INDIANAPOLIS: The $7 million incentive package Carrier Corp. will receive in a deal with President-elect Donald Trump and Vice President-elect Mike Pence is a departure from how tax credits are commonly used in Indiana.
The furnace and air conditioner manufacturer will receive $5 million in tax credits over the next decade in exchange for keeping hundreds of jobs at its Indianapolis plant, the Indianapolis Star reported. It will also get $1 million in training grants and up to $1 million in additional tax credits based on its planned $16 million investment in the factory.

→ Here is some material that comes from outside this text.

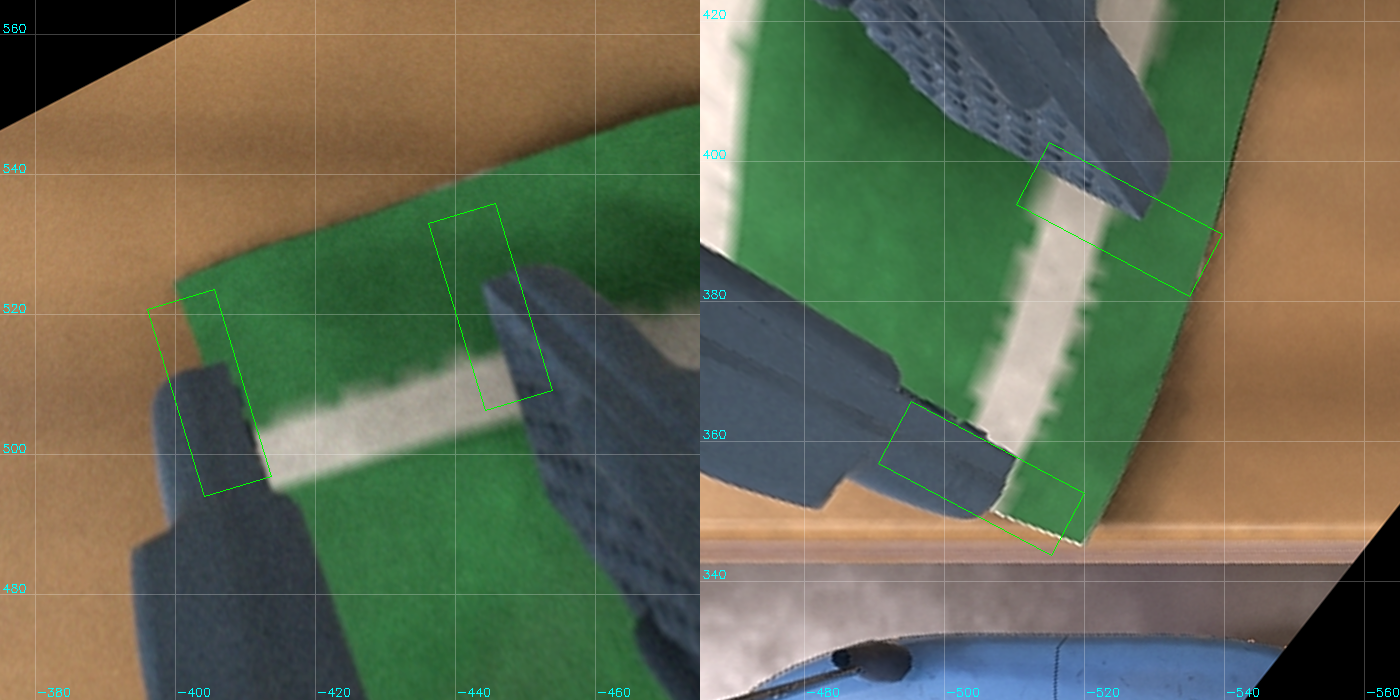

The deal differs from most other economic development agreements in Indiana, where incentives are usually aimed at bringing in jobs, not retaining them. Trump has criticized the use of such incentives in the past.
The deal was an early victory for the incoming administration and was mostly welcomed by the plant’s 1,400 employees, who were told in February that their jobs would be dropped as the work moved to Mexico. But the deal will only save about 800 jobs that were initially slated to be outsourced. That means an estimated 400 to 500 workers at the plant, as well as 700 employees at another plant owned by related company in Huntington, Ind., will still lose their jobs.

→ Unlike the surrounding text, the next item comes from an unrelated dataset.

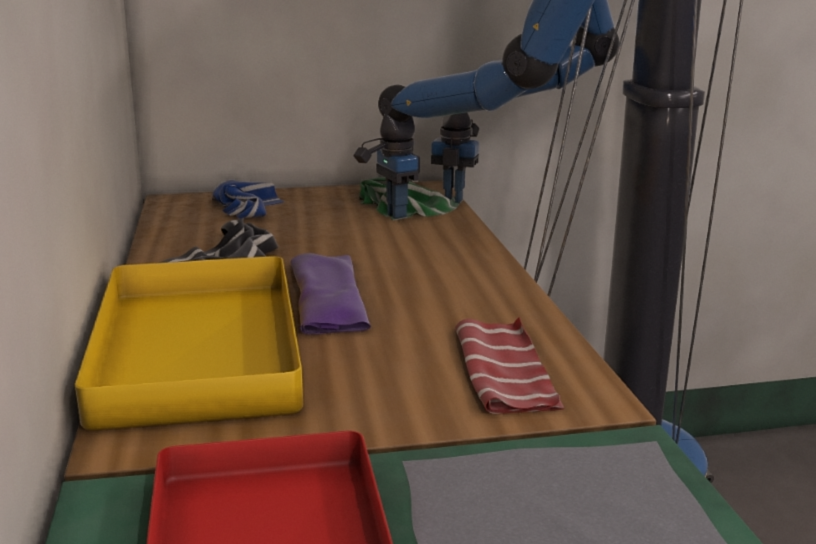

Some economic development experts said the agreement is troubling.
“It’s a potentially dangerous policy where you reward a company that threatens to leave. ... In this case, you’re rewarding a company that is actually cutting a lot of jobs in the state,” said Steve Weitzner of site selection firm Silverlode Consulting.
Mitch Roob, who led the state’s economic development agency under former Gov. Mitch Daniels, said economic development needs to be handled on a case-by-case basis. He said awarding incentives for retention wasn’t common.

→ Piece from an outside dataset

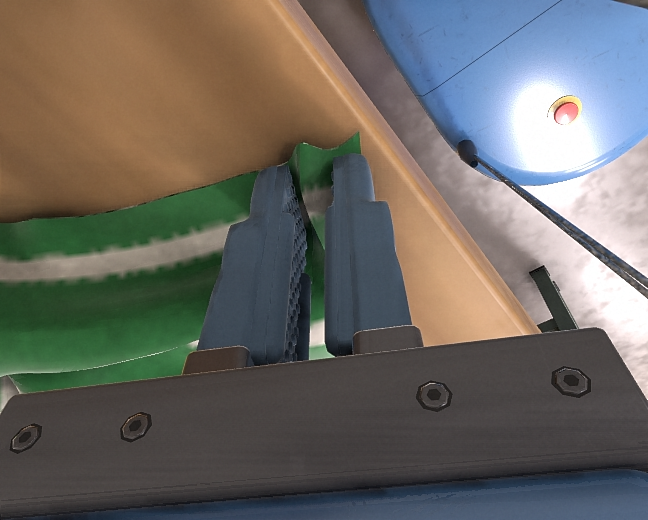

“But there were certain circumstances when that became the best option for us, and we went ahead and did it,” Roob said.
The board of Indiana’s economic development agency must still approve the deal. As governor of Indiana, Pence is chairman of the board and appoints its members.
Similar jobs-for-subsidies deals are struck nearly every day around the country by governors, mayors and other officials, but it’s debatable whether the economic impact ultimately lives up to the political hype.